Thursday, August 25, 2016

The Fifth Season (The Broken Earth #1) by N.K. Jemisin Review

It has been a very long time since a book made me as thoroughly happy as The Fifth Season has. I have to admit that the prologue gave me a "say what?" moment and I was a little concerned that this wouldn't be a good read, but man I am so glad that I was wrong. This book is absolutely everything that I could have asked for in a fantasy book. It has a unique concept, diverse characters that are so well developed that I became quickly and avidly invested in their stories. The world building is complicated and so detailed that I was able to vividly imagine what things looked like. The powers imagined by Jemisin are ones that I have not come across in fantasy writing yet, and I absolutely loved the idea of them. 

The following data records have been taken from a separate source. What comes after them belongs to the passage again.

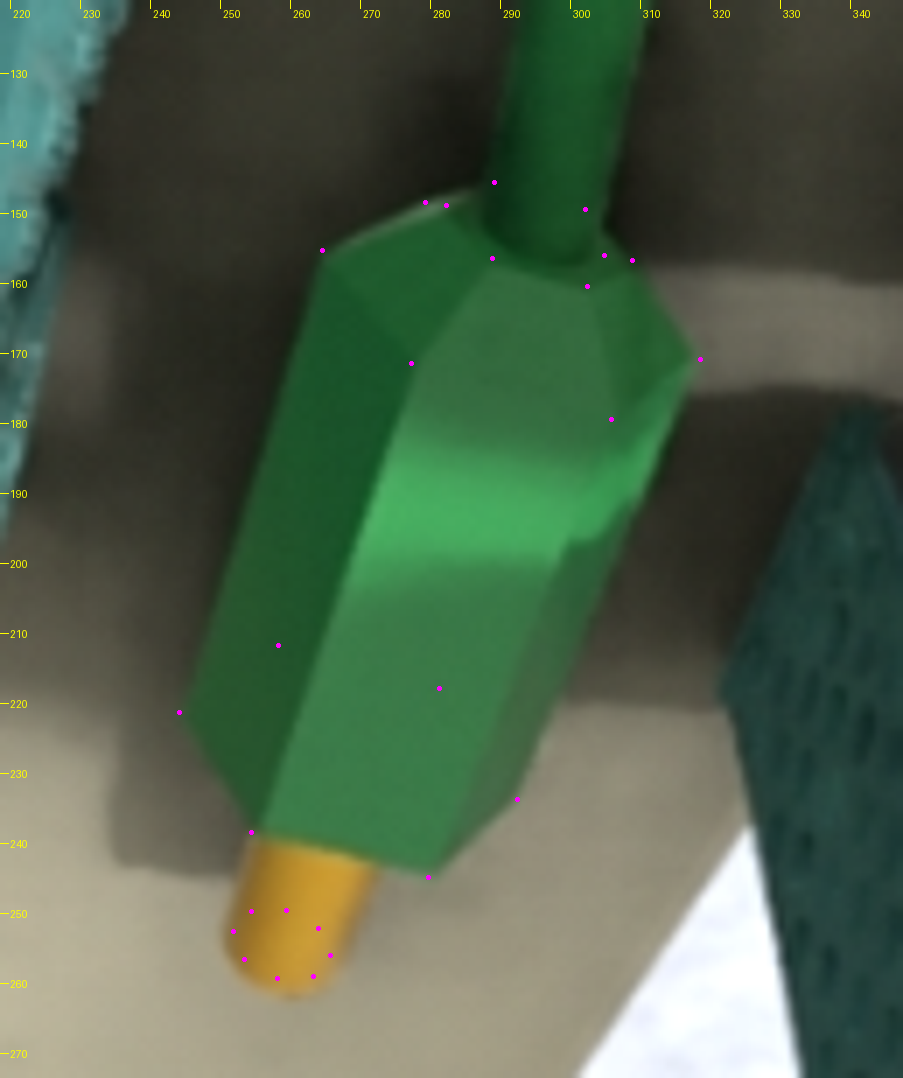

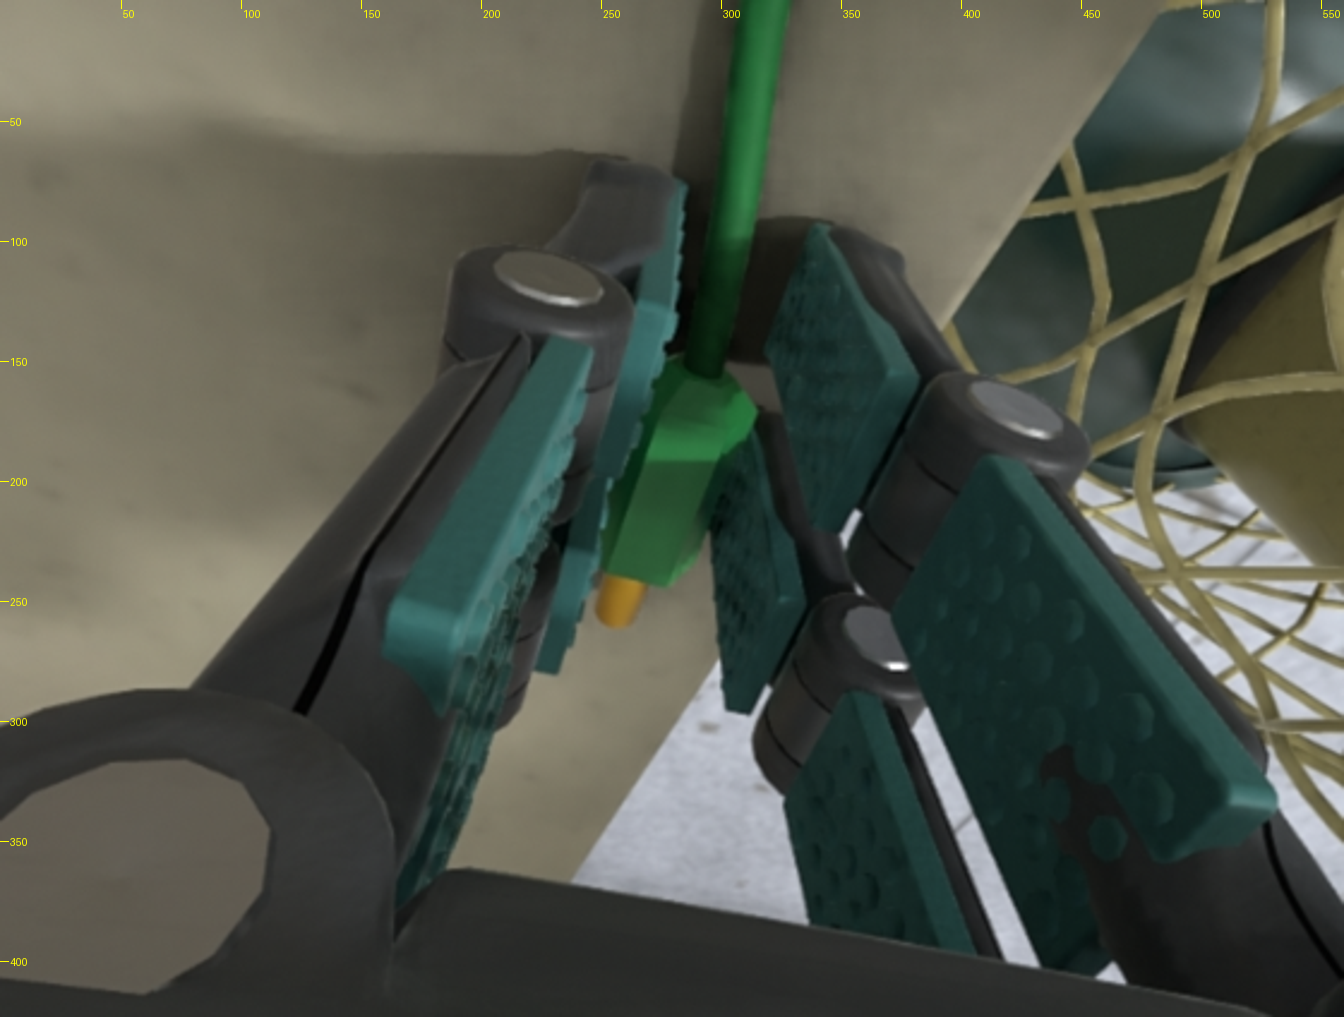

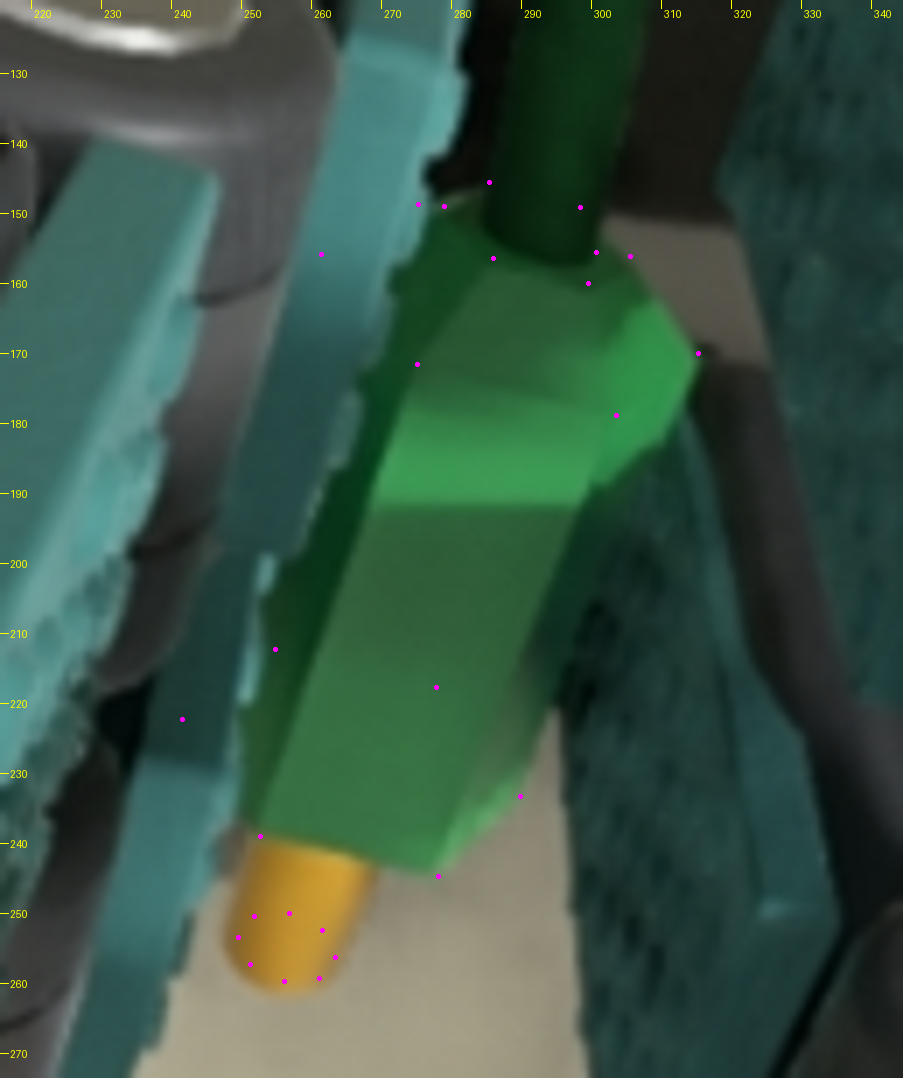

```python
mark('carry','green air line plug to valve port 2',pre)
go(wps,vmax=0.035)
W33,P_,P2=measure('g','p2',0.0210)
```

Jemisin doesn't just give her readers a good fantasy world, she fills it with political and social perils and injustices, unfairness, discrimination, bigotry, fears, deceptions, and the yearning for a sense of belonging that everyone strives for but is systematically denied to a small yet feared group of people. Jemisin wonderfully parallels much of the hatred, racism, and bigotry we see in the real world with people who are able to use orogeny in her world. They are feared, shunned, and even segregated in what are called Fulcrums that house, teach, and basically contain orogenes. The fulcrums, in my mind were like a more genteel version of a detention camp where the veneer is a 'safe' place for orogenes to learn to control their powers and contain their 'baser and evil' natures. Orogenes are sometimes derisively referred to as 'roggas' which has the exact same connotation as using the 'n' word when referring to an African American. The interpersonal relationships in The Fifth Season are complicated and intriguing. Everyone has a history that is opaque and will have you wanting to squint in the hopes of seeing that little bit more that is being hidden. Everyone from the adults to the children have hidden secrets and/or desires.

I can't even go into all of the awesomeness that is The Fifth Season without giving away too many plot developments. I will say that I saw one twist of the story coming, but the last one? No, this reader was shocked that the story came to the conclusion that it did! Jemisin manipulates events, personalities, and the story arc in amazing and sometimes devastating ways; and I loved every fracking moment of it. The world created by Jemisin is dark and fractured both figuratively and literally. An ongoing theme in this book is that valuable things sometimes have to be physically broken in order to save it's value as well as saving it from itself. (How about that for a tease?) This story is full of lessons hard learned and consequences that damage both the body and soul.  

My only complaint, which is more of a whiny moment than a complaint, is that this amazing book isn't available in hardback. It would be great to have a lovely hardback edition of this beautiful book sitting in pride of place on my bookshelf! The Fifth Season is obviously going on my favorites list. I will undoubtedly be reading this one again and again in the years to come. 


A season of endings has begun. 

It starts with the great red rift across the heart of the world's sole continent, spewing ash that blots out the sun. 

It starts with death, with a murdered son and a missing daughter. 

It starts with betrayal, and long dormant wounds rising up to fester. 

This is the Stillness, a land long familiar with catastrophe, where the power of the earth is wielded as a weapon. And where there is no mercy.